Wie lange wird die zahlenmäßige Kontraktion anhalten?  


„Das lässt sich schwer vorhersagen. Aber eine ‚kreative Minderheit‘ kann in Zukunft etwas bewirken und Antworten auf die Schwierigkeiten und Herausforderungen unserer Zeit geben.“

 

Doch was ist der Grund für das Interesse junger Menschen an der religiösen Realität? Ist es vielleicht die Suche nach etwas „Anderem“ in einer Welt, die paradoxerweise alles bietet? 


In den meisten Pfarreien sehen wir eine steigende Zahl junger Menschen zwischen 20 und 45 Jahren, die sich der Kirche anschließen – vor allem in den Städten. Sie haben ihren Weg zur Kirche oft über das Internet und katholische Influencer in den sozialen Medien gefunden. Dieses Wachstum ist auch in anderen westeuropäischen Ländern sichtbar, wo viele junge Menschen der römisch-katholischen Kirche beitreten, insbesondere in Frankreich und England. Diese Menschen sind oft aufgeschlossen und unvoreingenommen gegenüber Kirche und Glauben. In den Niederlanden sind die Zahlen nicht riesig, aber wir hören diese Stimmen von fast jedem Pfarrer. Es ist klar, dass sich etwas tut. Wir sehen es auch im Interesse am Priesteramt: Es gibt viele neue Bewerbungen für das Priesteramt. Der jüngeren Generation fehlt oft ein fester Punkt in ihrem Leben. Ihr Leben hat keinen tieferen Sinn oder Zweck. Doch Sinnfragen stellen sich für alle, auch für sie. Mit dem Projekt der „Missionarischen Pfarreien“ versuchen wir als Kirche der Erzdiözese Utrecht, eine Antwort auf dieses Problem zu geben. Unter anderem durch den Alpha-Kurs (Abende mit Essen und Gesprächen über den Glauben), Familien An Sonntagen, an denen Eltern, Erstkommunikanten und junge Menschen, die sich auf die Firmung vorbereiten, eine Katechese auf ihrem Niveau erhalten und an der Feier der Eucharistie und einem gemeinsamen Essen sowie anderen niedrigschwelligen Aktivitäten teilnehmen, erreichen wir diejenigen, die nach Sinn suchen.

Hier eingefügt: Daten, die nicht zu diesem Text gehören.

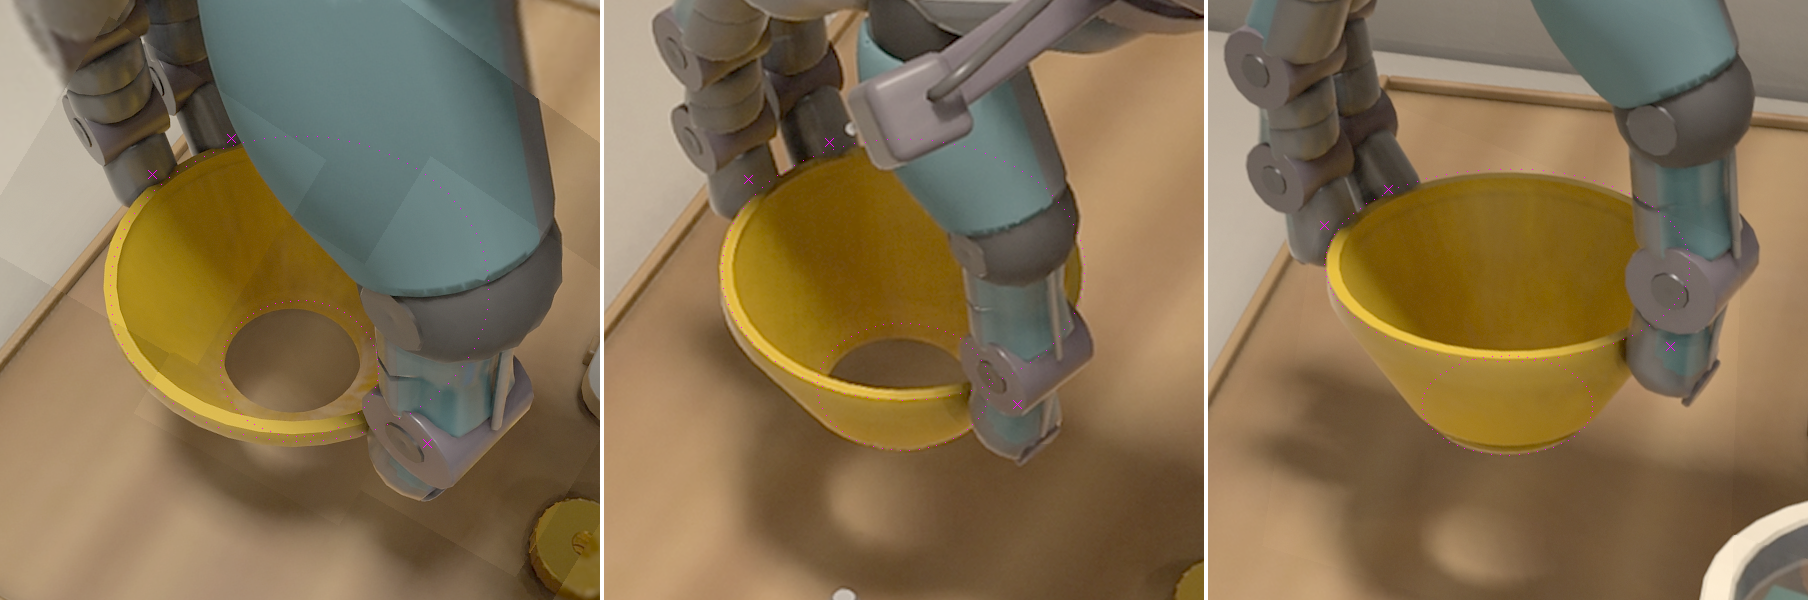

Ein skandinavischer Bischof, Erik Varden, erklärte dieser Zeitung vor einigen Monaten, seiner Meinung nach sei es falsch, von einer postchristlichen Welt zu sprechen. Tatsächlich, so bemerkte er, sei die Welt inzwischen postsäkular. Er sagte: „Die Säkularisierung hat ihren Lauf genommen. Sie ist erschöpft und ohne positives Ziel.Teilen Sie diese Ansicht? 


Es ist noch etwas früh, der gegenwärtigen Ära eine neue Bezeichnung zu geben. Im Westen begann die  Säkularisierung aufgrund des rasanten Wohlstandswachstums. Dieser zunehmende Wohlstand gab den Menschen die Möglichkeit, sich von der Gemeinschaft, einschließlich der Kirchengemeinschaft, der sie angehörten, zu lösen. Dies ermöglichte es ihnen, sich als Individuen zu entwickeln und ihre eigenen Werte und Normen zu wählen. In der heutigen Gesellschaft ist fast alles käuflich, außer dem Sinn und der Bedeutung, die über den Tod hinausgehen. Nur Christus kann dieses Angebot machen – kostenlos, aber nicht ohne Verpflichtung. Ich denke, immer mehr Menschen empfinden Unzufriedenheit mit der Leere der gegenwärtigen säkularen Welt, aber von einer postsäkularen Welt zu sprechen, erscheint mir bereits verfrüht – insbesondere angesichts der Zahlen der Säkularisierung und der unverhältnismäßigen Betonung materialistischer Werte wie Wirtschaftswachstum."